Unfortunately, we’re not developing the kind of spacefaring capability we need to do something about it if we see one coming. This is one kind of change that I’d be happy to see with the incoming administration. But it remains to be seen what space policy will come out of the process.
Good News, If True
I had suggested this to some people on the transition team, but I’m sure I wasn’t the only one. It looks like the Ares V RFP (and perhaps others) that was going to ruin (as is often the case) the contractors’ holidays with the need to work a proposal, is being postponed (and perhaps going away altogether — we can only hope). It’s a waste of money and contractor resources to force them to bid on a Phase I of a program that’s under review as to whether it should exist at all.
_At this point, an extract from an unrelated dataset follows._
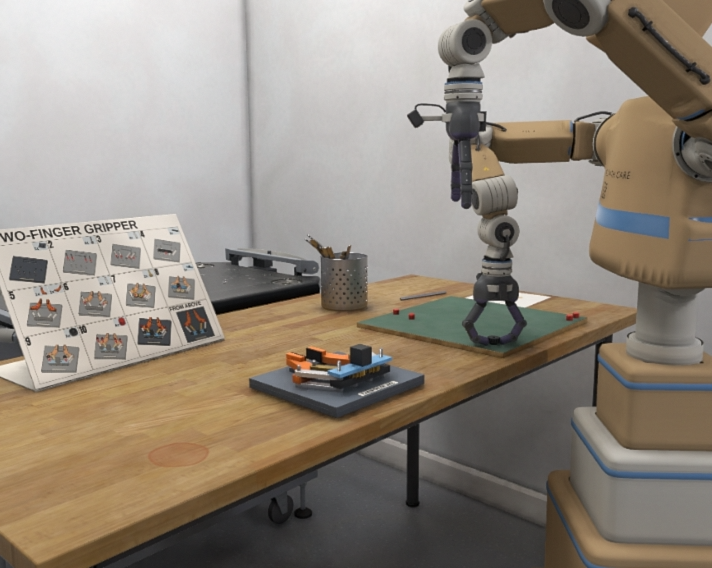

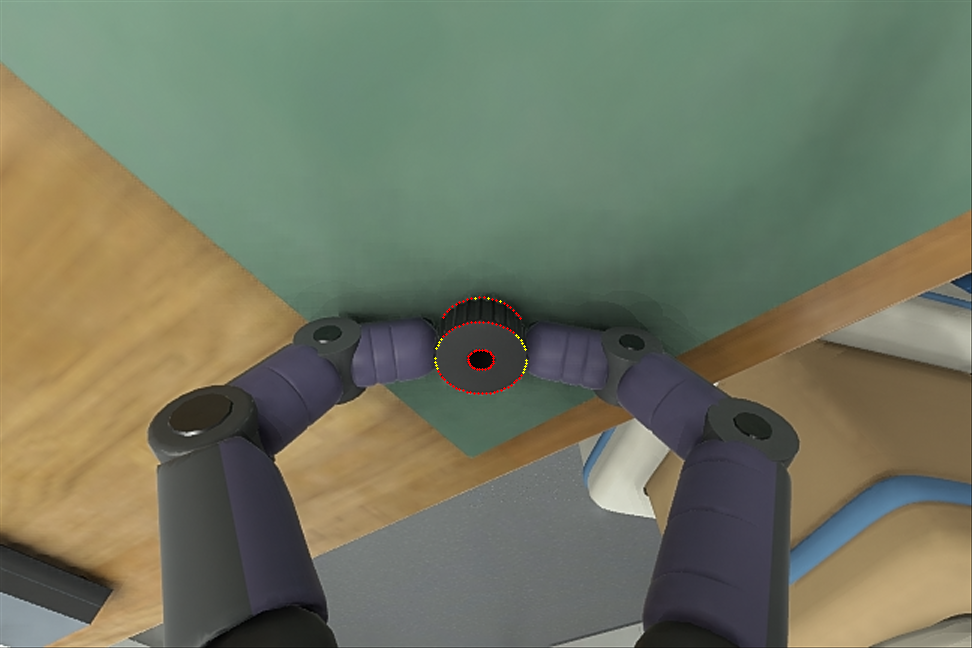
Clearly, as noted over at R’n’S, Mike was trying to rush these things to entrench them and make them more of a fait accompli before he leaves, and fortunately, the incoming administration is having none of it.
I’m not sure how that worked, exactly, since they don’t actually have any authority until January, but (just as a guess) if I had been them, I would have told the contractors that I had no intention of funding the program without (at a minimum) a requirements review, which would imply (at a minimum) a rebid, and hope that they would in turn tell NASA that no one would bother to bid now.
A Smiley Solar System
Some nice astronomical pictures from Down Under.
Safe, Simple, Soon
Now, the “off-the-shelf” five-segment first stage for the Ares 1 is going to a new propellant formulation, for environmental reasons. No, that won’t take long or cost much to develop or test. And apparently we don’t even have the capability in country to do it currently — we have to rely on the Swedes.
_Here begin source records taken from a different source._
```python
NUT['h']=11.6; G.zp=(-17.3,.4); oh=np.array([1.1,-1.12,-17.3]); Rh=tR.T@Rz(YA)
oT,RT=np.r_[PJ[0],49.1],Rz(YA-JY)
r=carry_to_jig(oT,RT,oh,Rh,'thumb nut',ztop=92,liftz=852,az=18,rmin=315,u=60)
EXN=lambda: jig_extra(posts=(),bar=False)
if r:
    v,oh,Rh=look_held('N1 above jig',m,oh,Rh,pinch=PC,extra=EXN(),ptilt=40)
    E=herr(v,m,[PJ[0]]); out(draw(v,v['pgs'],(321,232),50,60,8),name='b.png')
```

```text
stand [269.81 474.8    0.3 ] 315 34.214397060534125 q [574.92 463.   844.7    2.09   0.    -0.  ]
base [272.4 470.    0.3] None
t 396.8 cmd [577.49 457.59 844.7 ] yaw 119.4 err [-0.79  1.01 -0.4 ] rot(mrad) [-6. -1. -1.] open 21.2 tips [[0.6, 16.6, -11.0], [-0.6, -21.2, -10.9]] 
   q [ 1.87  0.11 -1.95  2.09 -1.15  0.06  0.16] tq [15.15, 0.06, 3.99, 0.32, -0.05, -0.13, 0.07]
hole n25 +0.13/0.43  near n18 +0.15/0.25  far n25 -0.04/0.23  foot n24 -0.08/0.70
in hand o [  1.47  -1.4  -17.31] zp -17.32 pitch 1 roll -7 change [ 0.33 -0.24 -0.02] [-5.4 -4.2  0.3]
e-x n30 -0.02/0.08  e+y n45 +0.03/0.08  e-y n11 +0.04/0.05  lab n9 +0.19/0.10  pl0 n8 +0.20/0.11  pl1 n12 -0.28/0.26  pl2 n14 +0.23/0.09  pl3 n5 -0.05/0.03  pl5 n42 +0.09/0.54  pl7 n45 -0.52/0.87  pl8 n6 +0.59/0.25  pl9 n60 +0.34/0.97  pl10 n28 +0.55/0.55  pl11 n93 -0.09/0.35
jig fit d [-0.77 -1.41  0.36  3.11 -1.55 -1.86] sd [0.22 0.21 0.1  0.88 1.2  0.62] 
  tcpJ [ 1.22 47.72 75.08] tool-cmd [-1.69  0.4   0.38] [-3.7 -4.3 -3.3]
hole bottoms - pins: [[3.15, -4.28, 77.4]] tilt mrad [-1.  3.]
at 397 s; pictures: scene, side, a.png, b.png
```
If they were worried about the environment, they shouldn’t have gone with a solid in the first place.
How long before this monstrosity is put out of its (and our) misery? They need to just take the whole concept out behind the VABarn and put it down with a sledge hammer.
Living On Mars
Some thoughts from Bob Zubrin, who apparently has a new book
out on the subject.
I have to say, though, that when he says:
It’s a common view that Columbus was just interested in finding a spice route to the Indies, and that was his sales pitch to the Spanish courts. But I actually believe that contrary to conventional history, Columbus was looking for unknown continents — he just couldn’t pitch it that way.
I’d be curious to know the basis for that belief, or if it’s just wishful thinking or projection. My reading of the history does not indicate that Columbus was averse to making a buck.